The third essay in Idealism and Christian Theology is "Idealistic Panentheism: Reflections on Jonathan Edwards's Account of the God-World Relation" by Jordan Wessling. The essay is avowedly not interpretive, but rather aims at an evaluation of a certain view in philosophical theology, dubbed 'idealistic panentheism,' which has been attributed to Edwards. This view takes the whole created world—including human minds—to be ideas in the mind of God. It is idealistic insofar as it takes reality to be fundamentally mental. It is panentheistic in a literal and straightforward sense: the created world exists in God's mind. However, it is not pantheistic since those ideas that make up the created world are not all there is to God. This makes creation, as Wessling puts it in one place, "a proper part of God" (57).
Wessling says this view recommends itself as highly parsimonious and as providing compelling accounts of some of the divine attributes, especially omnipresence. He the considers three objections: (1) that the view runs counter to tradition; (2) that the view implies theological determinism and so undermines responses to the problem of evil; and (3) that the view literally locates evil in God, making God morally imperfect. I will only discuss the first of these here.
Wessling essentially dismisses this worry with the remark that panentheism is an avowedly revisionary conception of God, and yet has many adherents today. In light of the fact that his essay is not intended to be historical or interpretive, this seems to me a legitimate response: although some philosophers and theologians may be inclined to reject the view because it is revisionary, the view will still be of interest to many, since panentheism is already taken seriously in theology.

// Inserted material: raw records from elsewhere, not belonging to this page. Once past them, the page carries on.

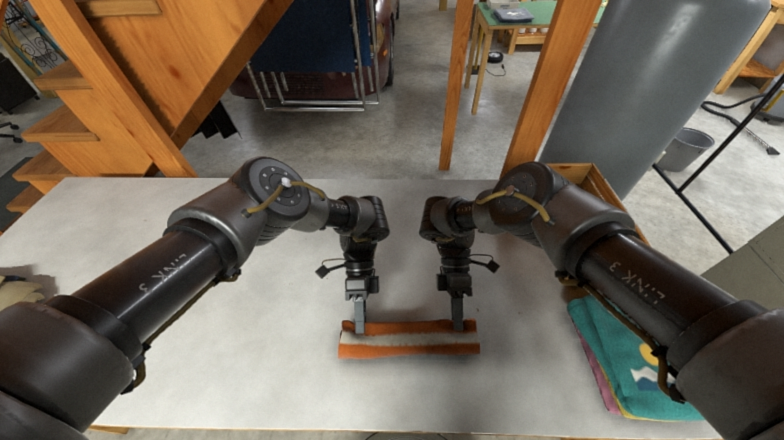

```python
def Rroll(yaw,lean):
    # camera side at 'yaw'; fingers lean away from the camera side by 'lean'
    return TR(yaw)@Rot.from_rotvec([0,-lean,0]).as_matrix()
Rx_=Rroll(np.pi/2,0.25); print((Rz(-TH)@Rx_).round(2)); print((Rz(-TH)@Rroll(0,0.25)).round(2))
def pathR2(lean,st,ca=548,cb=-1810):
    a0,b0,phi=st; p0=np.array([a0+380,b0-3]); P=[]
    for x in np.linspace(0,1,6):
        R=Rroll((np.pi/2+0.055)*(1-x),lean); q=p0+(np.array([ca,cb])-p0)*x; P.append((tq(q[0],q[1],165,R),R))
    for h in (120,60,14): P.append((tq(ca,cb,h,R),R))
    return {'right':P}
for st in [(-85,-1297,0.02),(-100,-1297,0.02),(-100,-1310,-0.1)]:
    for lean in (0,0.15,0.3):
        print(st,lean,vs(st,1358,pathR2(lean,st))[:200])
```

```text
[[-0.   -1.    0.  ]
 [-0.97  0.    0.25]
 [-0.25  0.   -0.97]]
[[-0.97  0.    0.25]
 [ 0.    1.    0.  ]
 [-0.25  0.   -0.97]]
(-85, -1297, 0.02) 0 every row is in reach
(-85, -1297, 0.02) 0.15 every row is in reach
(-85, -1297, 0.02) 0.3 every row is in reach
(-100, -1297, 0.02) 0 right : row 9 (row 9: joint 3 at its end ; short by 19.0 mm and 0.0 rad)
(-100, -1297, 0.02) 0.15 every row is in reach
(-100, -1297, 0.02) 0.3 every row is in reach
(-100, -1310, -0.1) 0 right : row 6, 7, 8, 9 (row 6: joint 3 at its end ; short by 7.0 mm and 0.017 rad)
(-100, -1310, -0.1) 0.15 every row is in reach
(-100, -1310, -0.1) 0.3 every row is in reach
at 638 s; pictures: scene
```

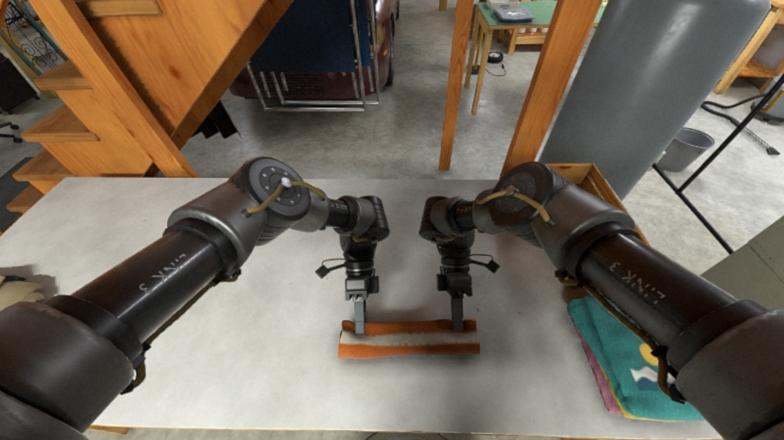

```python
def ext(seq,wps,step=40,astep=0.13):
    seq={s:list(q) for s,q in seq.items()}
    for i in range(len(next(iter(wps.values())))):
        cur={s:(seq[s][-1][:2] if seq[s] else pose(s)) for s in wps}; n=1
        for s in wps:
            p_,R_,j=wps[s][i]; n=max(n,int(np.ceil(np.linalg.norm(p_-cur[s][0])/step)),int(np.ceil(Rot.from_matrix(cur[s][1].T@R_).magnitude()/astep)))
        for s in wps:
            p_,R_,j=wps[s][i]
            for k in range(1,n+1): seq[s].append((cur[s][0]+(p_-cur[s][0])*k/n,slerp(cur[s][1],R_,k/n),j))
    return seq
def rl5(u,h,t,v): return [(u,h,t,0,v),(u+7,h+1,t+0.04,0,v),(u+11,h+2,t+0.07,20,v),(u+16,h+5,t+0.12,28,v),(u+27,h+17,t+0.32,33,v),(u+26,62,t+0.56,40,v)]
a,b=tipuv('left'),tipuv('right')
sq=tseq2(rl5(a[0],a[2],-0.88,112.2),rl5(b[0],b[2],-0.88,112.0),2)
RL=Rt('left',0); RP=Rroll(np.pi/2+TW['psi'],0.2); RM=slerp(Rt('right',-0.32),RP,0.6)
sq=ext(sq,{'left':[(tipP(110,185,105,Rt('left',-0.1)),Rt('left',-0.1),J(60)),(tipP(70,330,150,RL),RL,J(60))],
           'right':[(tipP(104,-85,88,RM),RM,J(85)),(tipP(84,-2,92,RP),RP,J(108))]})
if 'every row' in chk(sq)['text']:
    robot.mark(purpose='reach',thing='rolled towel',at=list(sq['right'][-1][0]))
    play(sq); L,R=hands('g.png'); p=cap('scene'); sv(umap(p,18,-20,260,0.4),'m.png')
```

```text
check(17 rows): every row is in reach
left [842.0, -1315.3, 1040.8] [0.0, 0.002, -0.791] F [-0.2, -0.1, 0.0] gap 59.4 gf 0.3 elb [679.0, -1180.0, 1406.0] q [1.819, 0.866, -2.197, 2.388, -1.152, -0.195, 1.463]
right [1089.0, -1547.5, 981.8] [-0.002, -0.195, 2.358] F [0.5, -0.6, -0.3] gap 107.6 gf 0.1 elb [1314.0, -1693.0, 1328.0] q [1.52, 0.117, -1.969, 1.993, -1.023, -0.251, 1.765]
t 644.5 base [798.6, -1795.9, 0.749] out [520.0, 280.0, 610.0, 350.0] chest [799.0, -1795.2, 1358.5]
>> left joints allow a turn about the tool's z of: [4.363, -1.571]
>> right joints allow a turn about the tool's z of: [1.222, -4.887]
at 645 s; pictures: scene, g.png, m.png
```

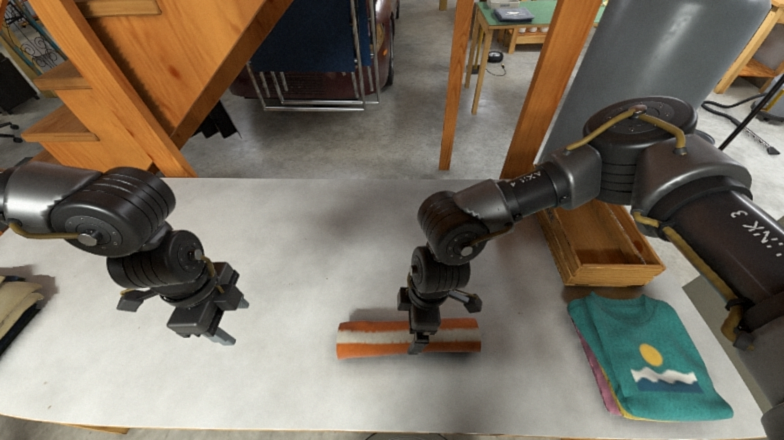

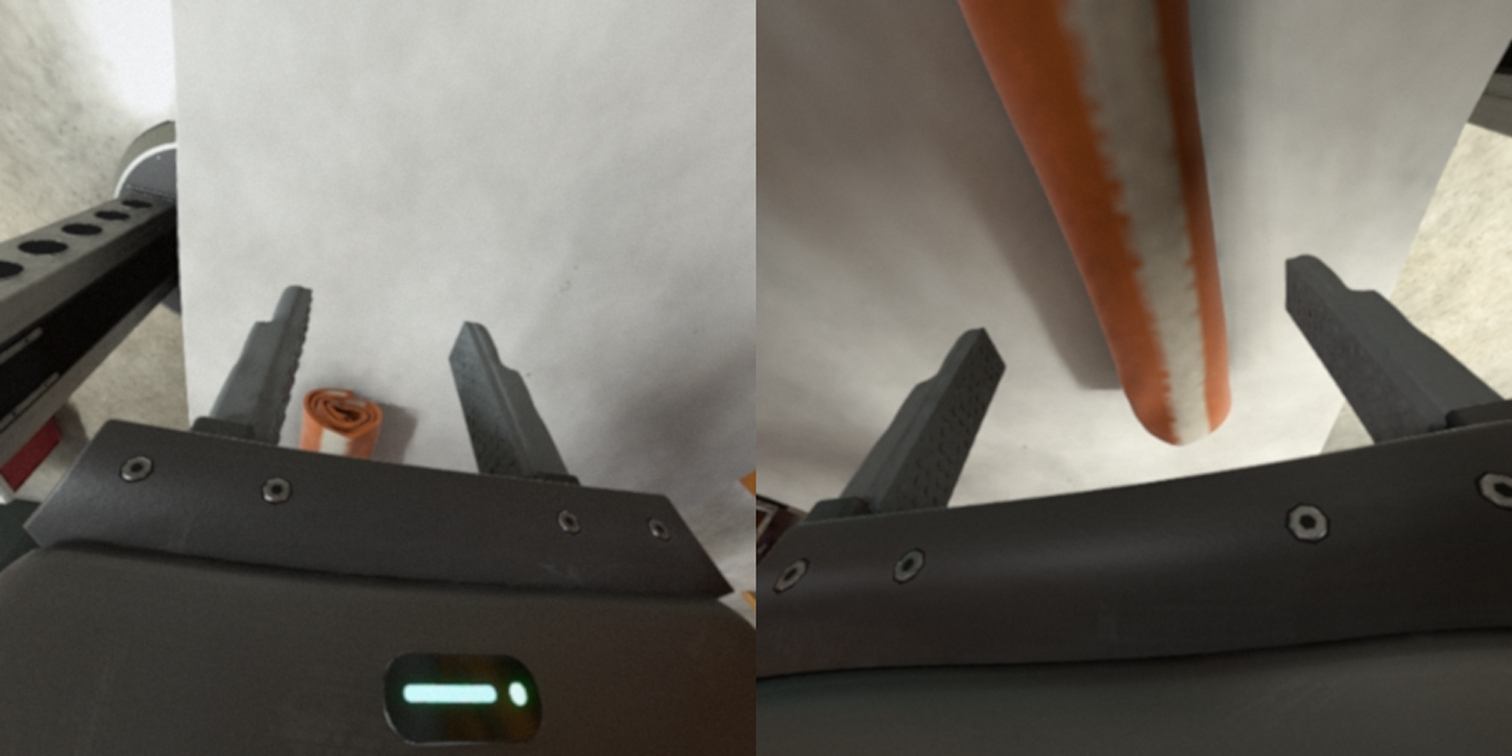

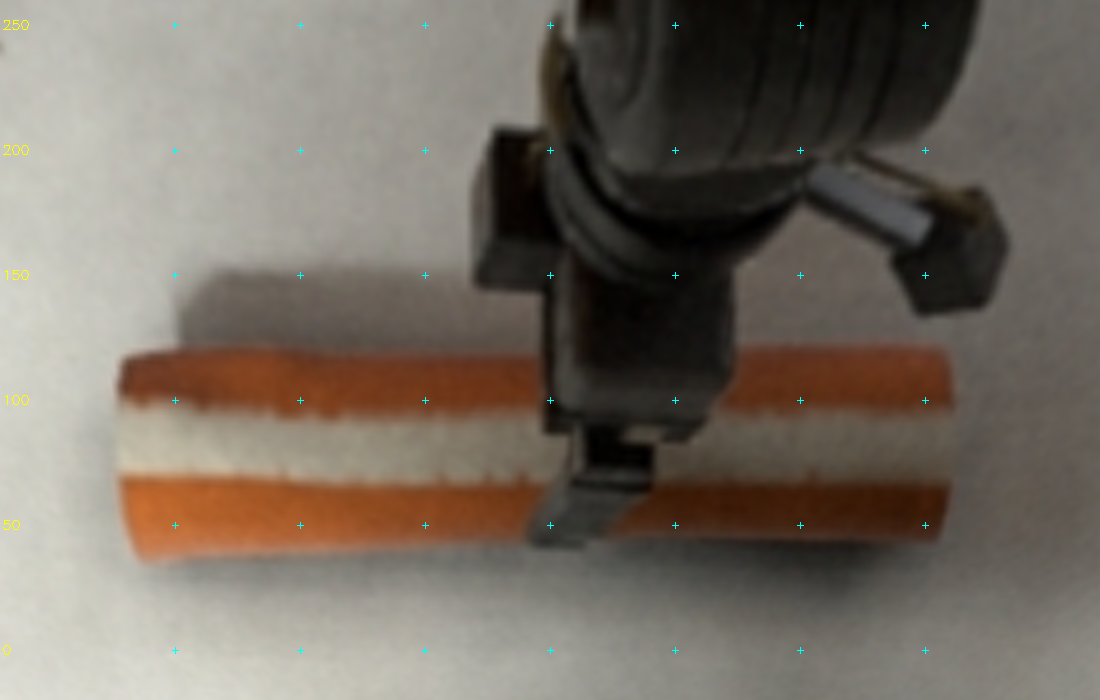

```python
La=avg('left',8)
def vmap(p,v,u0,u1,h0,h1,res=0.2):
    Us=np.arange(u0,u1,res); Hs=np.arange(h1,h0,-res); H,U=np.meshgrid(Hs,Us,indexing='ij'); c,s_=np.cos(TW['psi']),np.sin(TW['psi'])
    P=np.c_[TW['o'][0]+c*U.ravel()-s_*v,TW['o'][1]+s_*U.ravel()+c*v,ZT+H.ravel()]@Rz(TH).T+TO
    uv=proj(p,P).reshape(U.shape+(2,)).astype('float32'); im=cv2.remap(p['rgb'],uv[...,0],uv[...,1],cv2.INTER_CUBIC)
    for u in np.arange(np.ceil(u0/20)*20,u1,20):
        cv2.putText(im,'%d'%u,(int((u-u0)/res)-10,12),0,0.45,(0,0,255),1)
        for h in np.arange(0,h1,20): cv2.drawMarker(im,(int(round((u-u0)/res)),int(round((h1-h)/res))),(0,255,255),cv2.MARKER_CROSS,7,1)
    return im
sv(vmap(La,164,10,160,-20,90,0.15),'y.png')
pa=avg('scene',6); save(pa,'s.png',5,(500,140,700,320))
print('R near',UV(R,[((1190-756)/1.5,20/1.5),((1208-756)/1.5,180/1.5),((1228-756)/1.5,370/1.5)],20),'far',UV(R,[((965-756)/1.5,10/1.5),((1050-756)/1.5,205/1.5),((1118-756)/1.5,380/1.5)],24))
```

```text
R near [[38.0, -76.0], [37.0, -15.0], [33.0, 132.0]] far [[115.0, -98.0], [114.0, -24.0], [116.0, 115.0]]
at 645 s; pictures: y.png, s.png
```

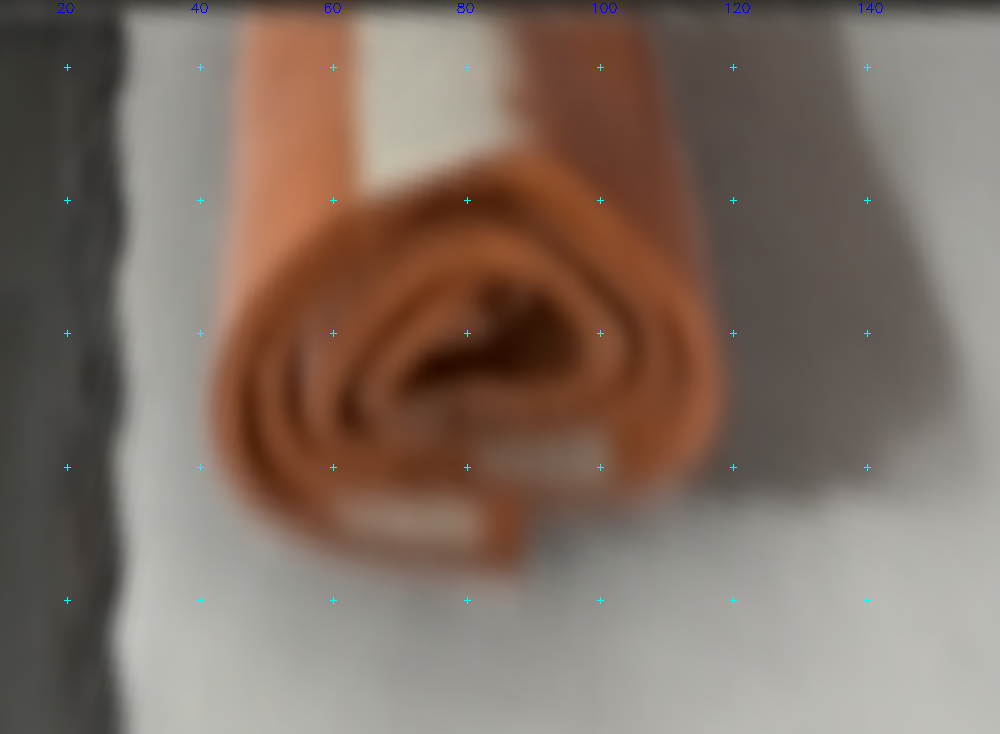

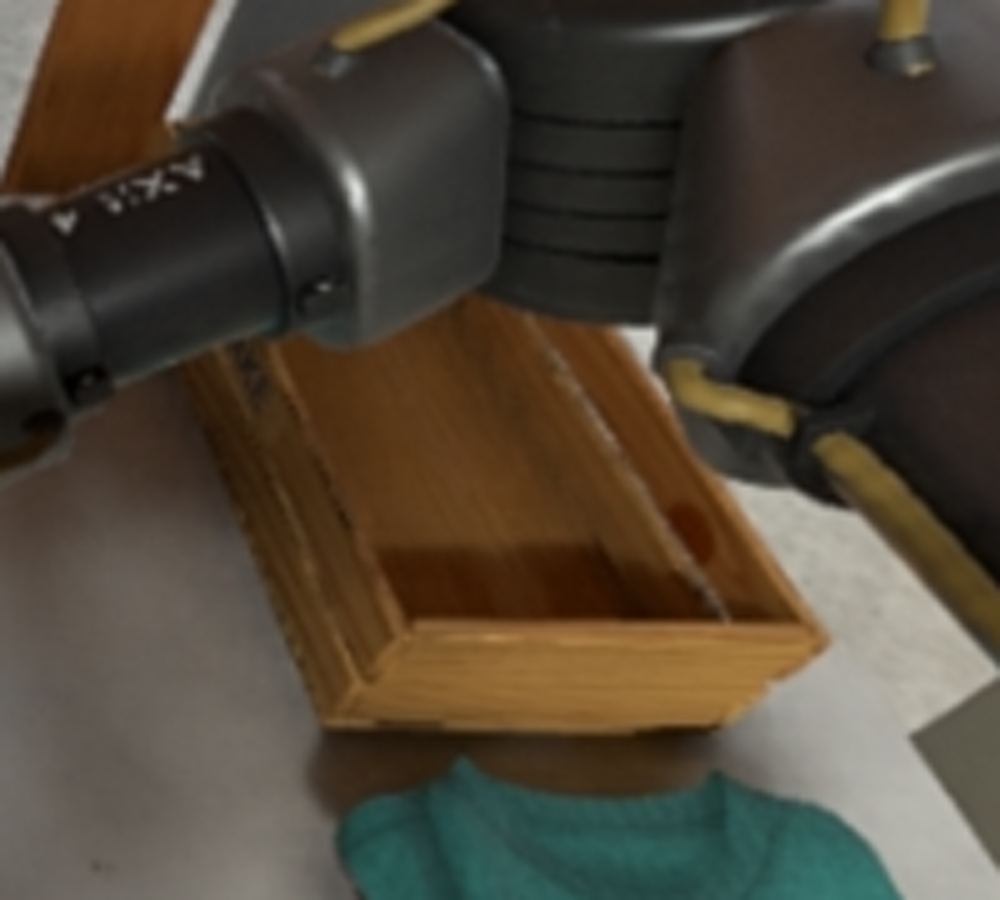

Nevertheless, this response left me with questions (perhaps because I haven't read a lot of contemporary theology, or perhaps because I haven't read a lot of Edwards). How exactly is this Edwardsian idealistic panentheism different from Spinoza? Presumably Edwards wanted it to be, and in fact I'd be surprised if he didn't address this explicitly. Spinoza likewise takes our minds to be God's ideas. Further, Wessling interprets Edwards as holding that "Human persons, for example, are what we might call 'attenuated substances.' ... We might say that, for Edwards, humans (as well as other created minds) are only proximate bearers of properties, but God alone is the ultimate bearer of these properties" (56-57). Again, this sounds very similar to Spinoza. In addition to the fact that the historical Edwards presumably wouldn't have liked this, it raises the question of whether this sort of panentheism can ultimately be distinguished from pantheism. The fact that there is more to God than these ideas is supposed to do the work of distinguishing it from pantheism. But this is not spelled out. If God somehow had a choice as to which of God's ideas were 'real' created objects, and other ideas were mere possibilia, this would help. But exactly how this works, exactly what makes for that difference, is not explored here.